Lo mismo hizo el Gobierno de George Bush padre.
Lo que nos lleva
a la actual situación política. Con toda la información que nos
satura, puede que resulte difícil centrarse en la intoxicación con
plomo o en las cuestiones medioambientales en general. Pero en dichos
temas hay enormes diferencias entre los candidatos y entre los
partidos. Y son diferencias que importan, independientemente de lo
que pase con el Congreso: buena parte de la política medioambiental
consiste en decidir cómo aplicar las leyes existentes, de modo que,
si se convierte en presidenta, Hillary Clinton podrá influir de
manera sustancial, aunque se enfrente a la obstrucción de un
Congreso republicano.
Y la división
entre los partidos es exactamente la que sería de esperar. Clinton
ha prometido "quitar el plomo de todas partes" en un plazo
de cinco años. Probablemente no lograría que el Congreso pagase ese
ambicioso programa, pero todo en la historia de la candidata -sobre todo, las décadas que ha dedicado a políticas para las
familias- hace pensar que haría un serio esfuerzo.
Por el contrario,
Trump... Bah, da igual. Despotrica contra las normativas públicas de
todo tipo y pueden imaginarse qué pensarían sus amigos en el sector
inmobiliario de la obligación de retirar el plomo de todos sus
edificios.

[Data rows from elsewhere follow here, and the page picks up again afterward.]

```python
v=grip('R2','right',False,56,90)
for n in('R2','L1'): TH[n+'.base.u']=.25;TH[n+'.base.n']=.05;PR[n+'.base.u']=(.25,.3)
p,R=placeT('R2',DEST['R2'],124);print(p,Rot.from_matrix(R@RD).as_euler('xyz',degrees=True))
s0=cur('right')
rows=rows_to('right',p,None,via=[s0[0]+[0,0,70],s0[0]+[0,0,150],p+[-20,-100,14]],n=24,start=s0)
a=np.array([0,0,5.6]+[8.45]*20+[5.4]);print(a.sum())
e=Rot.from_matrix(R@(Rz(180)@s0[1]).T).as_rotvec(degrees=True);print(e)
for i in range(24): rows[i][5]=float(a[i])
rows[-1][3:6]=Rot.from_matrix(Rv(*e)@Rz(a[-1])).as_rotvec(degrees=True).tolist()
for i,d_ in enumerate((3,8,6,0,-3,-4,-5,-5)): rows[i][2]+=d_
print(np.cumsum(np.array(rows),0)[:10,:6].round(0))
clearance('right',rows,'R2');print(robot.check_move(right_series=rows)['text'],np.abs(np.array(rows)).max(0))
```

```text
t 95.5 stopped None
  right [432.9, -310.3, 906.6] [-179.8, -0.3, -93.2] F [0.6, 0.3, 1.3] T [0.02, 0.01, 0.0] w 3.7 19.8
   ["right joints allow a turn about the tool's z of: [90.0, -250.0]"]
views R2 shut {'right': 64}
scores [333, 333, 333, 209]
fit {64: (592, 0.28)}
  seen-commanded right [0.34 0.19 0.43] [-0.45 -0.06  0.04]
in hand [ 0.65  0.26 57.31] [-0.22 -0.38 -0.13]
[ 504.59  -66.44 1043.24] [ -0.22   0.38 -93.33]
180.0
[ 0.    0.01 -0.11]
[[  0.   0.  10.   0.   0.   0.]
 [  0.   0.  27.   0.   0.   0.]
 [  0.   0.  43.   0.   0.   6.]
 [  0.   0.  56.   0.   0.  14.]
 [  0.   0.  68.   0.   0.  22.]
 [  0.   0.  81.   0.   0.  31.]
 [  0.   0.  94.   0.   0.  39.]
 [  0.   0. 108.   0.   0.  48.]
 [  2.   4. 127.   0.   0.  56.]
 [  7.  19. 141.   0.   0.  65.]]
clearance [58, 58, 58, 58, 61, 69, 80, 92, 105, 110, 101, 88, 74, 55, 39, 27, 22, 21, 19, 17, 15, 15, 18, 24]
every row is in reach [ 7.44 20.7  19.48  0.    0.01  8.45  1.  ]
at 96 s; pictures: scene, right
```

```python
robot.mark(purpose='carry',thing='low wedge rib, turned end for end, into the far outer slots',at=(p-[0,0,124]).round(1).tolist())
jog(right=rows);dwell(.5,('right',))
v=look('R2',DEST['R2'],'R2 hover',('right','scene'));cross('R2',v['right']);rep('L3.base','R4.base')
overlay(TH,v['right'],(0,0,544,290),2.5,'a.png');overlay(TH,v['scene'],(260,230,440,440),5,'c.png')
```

Bueno, a lo mejor, las pruebas científicas logran
convencerle de que haga lo que debe. O también, a lo mejor, se le
puede convencer de que se convierta en monje budista, lo cual parece
igual de probable.
La cuestión es
que las diferencias entre partidos acerca del plomo no solo deberían
considerarse algo importante en sí mismo, sino también un indicador
de lo que está en juego. Si piensan que la ciencia debería influir
en la política y que los niños deberían estar protegidos de los
productos tóxicos, sepan que eso es ser partidista.
Paul Krugman es
premio Nobel de Economía.
Fuente:
Paul Krugman, Cuando la ideología importa más que la salud, 02/09/16, El País.